In recent years, major international conservation groups have focused their limited resources on protecting a small number of "biodiversity hotspots"-threatened habitats that are home to many of the world's rarest plants and animals.
But a handful of protected areas will not be sufficient to save the countless species of plants and animals facing extinction worldwide, according to a new study by scientists from Stanford University and the National Autonomous University of Mexico (UNAM).

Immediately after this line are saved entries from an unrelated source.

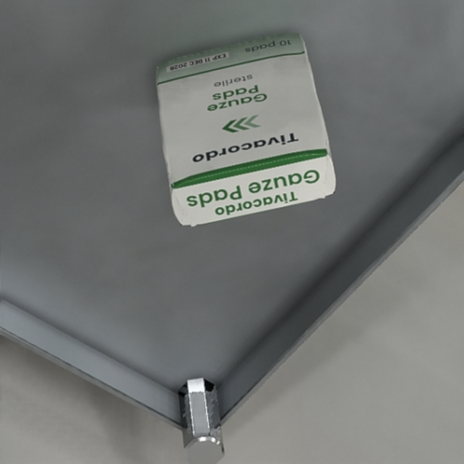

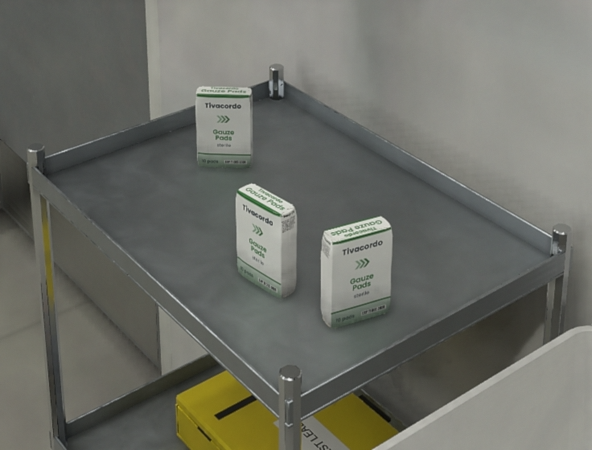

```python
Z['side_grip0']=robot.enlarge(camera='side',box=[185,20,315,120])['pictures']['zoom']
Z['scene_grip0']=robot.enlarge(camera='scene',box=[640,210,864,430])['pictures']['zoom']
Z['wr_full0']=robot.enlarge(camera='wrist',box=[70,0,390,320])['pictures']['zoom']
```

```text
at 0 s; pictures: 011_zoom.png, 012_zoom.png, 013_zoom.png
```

Writing in the Dec. 15 online edition of the Proceedings of the National Academy of Sciences (PNAS), the researchers say that it's time for ecologists to reconsider the hotspot approach to conservation.
"Hotspots, which have played a central role in the selection of sites for reserves, require careful re-thinking," wrote Gerardo Ceballos, professor of ecology at UNAM, and Paul R. Ehrlich, the Bing Professor of Population Studies at Stanford, co-authors of the PNAS study. "Assigning global conservation priorities based on hotspots is at best a limited strategy."
The idea of funneling resources into biodiversity hotspots was proposed in 1988 and quickly adopted by Conservation International and other leading environmental groups. "Few topics in conservation biology have received as much attention as hotspots of species diversity," Ceballos and Ehrlich wrote. "Hotspots have been widely used to determine priority areas for conservation at different geographic scales and in recommending concentrating resources in those regions to maximize the number of protected species."
Hotspot criteria
Hotspot biodiversity is usually based on one of three factors-the number of total species (species richness), the number of unique or endemic species (endemism) or the number of species at risk.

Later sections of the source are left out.